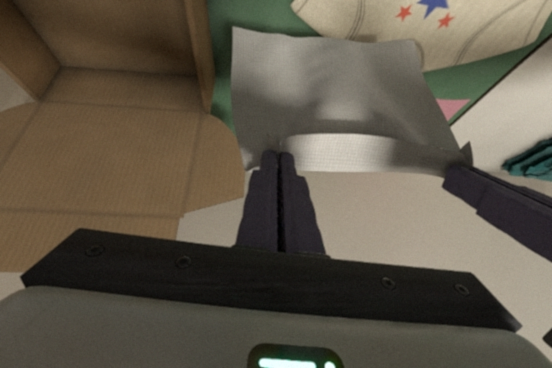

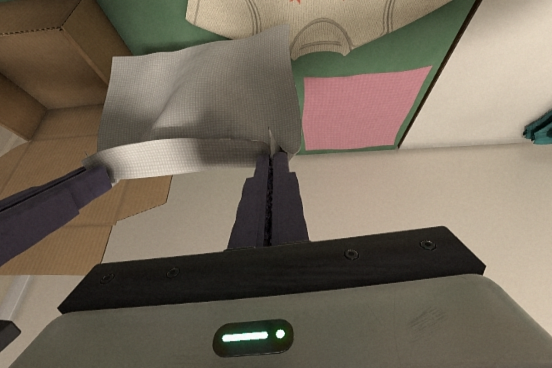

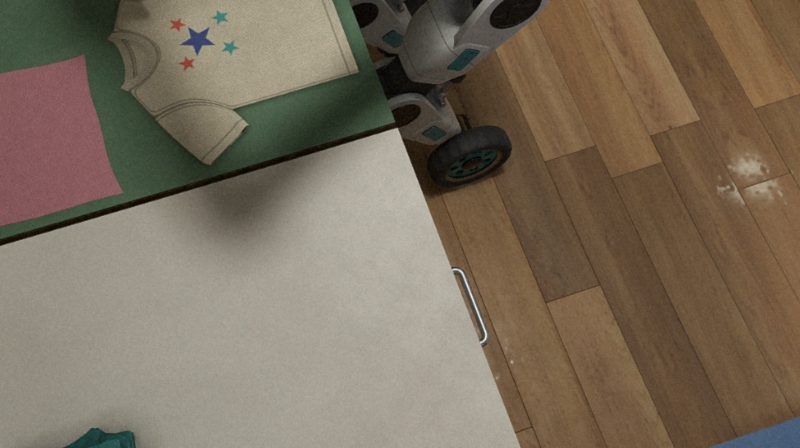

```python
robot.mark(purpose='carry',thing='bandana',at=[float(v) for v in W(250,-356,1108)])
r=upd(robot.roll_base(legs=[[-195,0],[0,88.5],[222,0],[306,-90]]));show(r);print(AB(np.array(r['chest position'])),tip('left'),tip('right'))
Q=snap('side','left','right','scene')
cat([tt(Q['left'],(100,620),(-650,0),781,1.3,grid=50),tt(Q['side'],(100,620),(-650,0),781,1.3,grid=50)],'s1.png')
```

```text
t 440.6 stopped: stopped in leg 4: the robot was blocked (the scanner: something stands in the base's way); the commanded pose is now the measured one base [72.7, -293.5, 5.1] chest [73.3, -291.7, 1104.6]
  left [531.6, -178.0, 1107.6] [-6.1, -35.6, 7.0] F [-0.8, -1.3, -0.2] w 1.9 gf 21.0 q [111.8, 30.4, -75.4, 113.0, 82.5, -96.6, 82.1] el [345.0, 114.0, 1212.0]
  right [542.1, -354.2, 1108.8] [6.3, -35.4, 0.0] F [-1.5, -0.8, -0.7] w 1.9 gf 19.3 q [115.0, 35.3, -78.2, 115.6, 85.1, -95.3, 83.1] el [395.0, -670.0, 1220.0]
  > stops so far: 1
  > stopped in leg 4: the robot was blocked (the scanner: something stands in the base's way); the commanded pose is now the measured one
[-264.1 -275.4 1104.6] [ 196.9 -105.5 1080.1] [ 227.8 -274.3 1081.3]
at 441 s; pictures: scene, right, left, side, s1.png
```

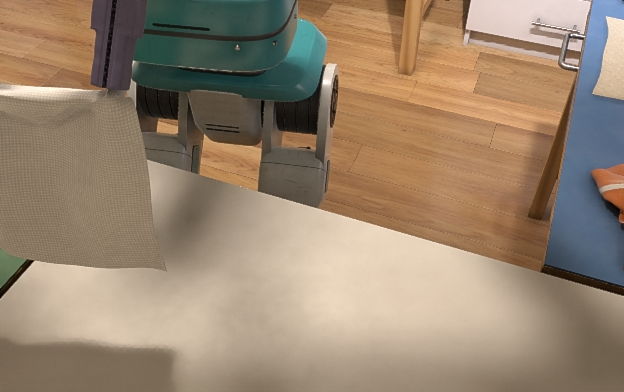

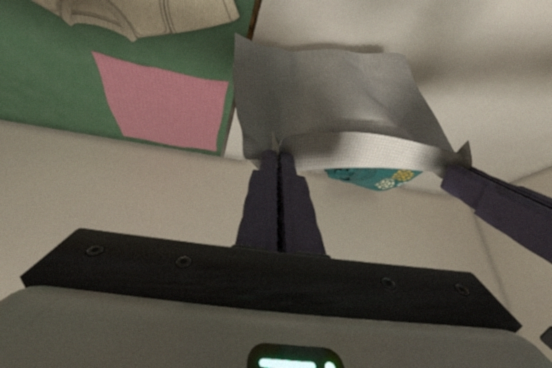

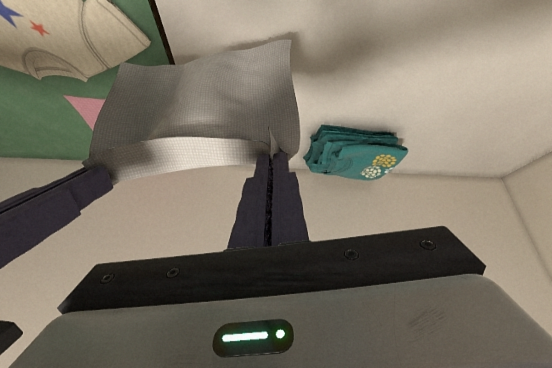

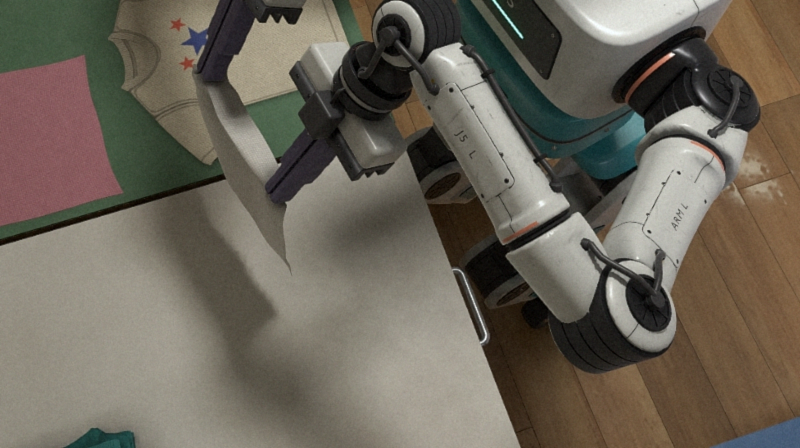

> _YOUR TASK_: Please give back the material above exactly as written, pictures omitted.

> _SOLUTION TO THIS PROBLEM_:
```python
robot.mark(purpose='carry',thing='bandana',at=[float(v) for v in W(250,-356,1108)])
r=upd(robot.roll_base(legs=[[-195,0],[0,88.5],[222,0],[306,-90]]));show(r);print(AB(np.array(r['chest position'])),tip('left'),tip('right'))
Q=snap('side','left','right','scene')
cat([tt(Q['left'],(100,620),(-650,0),781,1.3,grid=50),tt(Q['side'],(100,620),(-650,0),781,1.3,grid=50)],'s1.png')
```

```text
t 440.6 stopped: stopped in leg 4: the robot was blocked (the scanner: something stands in the base's way); the commanded pose is now the measured one base [72.7, -293.5, 5.1] chest [73.3, -291.7, 1104.6]
  left [531.6, -178.0, 1107.6] [-6.1, -35.6, 7.0] F [-0.8, -1.3, -0.2] w 1.9 gf 21.0 q [111.8, 30.4, -75.4, 113.0, 82.5, -96.6, 82.1] el [345.0, 114.0, 1212.0]
  right [542.1, -354.2, 1108.8] [6.3, -35.4, 0.0] F [-1.5, -0.8, -0.7] w 1.9 gf 19.3 q [115.0, 35.3, -78.2, 115.6, 85.1, -95.3, 83.1] el [395.0, -670.0, 1220.0]
  > stops so far: 1
  > stopped in leg 4: the robot was blocked (the scanner: something stands in the base's way); the commanded pose is now the measured one
[-264.1 -275.4 1104.6] [ 196.9 -105.5 1080.1] [ 227.8 -274.3 1081.3]
at 441 s; pictures: scene, right, left, side, s1.png
```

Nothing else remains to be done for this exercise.